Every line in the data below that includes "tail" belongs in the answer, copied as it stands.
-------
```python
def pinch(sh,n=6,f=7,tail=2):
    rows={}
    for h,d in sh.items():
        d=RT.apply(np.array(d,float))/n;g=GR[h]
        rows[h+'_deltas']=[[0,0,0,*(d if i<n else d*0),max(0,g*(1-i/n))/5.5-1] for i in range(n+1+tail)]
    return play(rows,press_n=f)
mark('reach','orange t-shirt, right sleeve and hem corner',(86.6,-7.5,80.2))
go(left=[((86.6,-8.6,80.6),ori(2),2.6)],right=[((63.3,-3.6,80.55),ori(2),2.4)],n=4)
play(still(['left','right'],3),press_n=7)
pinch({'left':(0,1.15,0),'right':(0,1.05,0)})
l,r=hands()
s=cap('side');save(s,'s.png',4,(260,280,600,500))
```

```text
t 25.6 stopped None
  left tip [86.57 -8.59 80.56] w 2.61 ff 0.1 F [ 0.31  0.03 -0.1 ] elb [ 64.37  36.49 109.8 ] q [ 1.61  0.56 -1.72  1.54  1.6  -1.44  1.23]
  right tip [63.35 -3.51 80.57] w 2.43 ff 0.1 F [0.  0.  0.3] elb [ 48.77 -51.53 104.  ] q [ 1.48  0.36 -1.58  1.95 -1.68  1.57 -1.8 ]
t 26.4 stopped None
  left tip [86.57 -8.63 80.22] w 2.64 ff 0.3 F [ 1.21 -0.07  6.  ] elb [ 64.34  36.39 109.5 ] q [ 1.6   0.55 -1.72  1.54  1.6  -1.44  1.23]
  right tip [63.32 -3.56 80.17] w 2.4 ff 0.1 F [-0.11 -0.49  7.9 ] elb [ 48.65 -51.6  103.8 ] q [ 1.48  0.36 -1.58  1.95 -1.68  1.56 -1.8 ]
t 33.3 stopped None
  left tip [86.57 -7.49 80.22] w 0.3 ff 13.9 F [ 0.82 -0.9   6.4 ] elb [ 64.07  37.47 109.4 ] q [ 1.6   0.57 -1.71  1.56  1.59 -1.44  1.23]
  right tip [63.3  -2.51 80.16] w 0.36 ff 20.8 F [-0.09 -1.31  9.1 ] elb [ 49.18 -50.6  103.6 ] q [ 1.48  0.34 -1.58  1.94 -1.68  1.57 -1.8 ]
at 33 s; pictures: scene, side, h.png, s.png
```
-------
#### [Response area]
def pinch(sh,n=6,f=7,tail=2):
        rows[h+'_deltas']=[[0,0,0,*(d if i<n else d*0),max(0,g*(1-i/n))/5.5-1] for i in range(n+1+tail)]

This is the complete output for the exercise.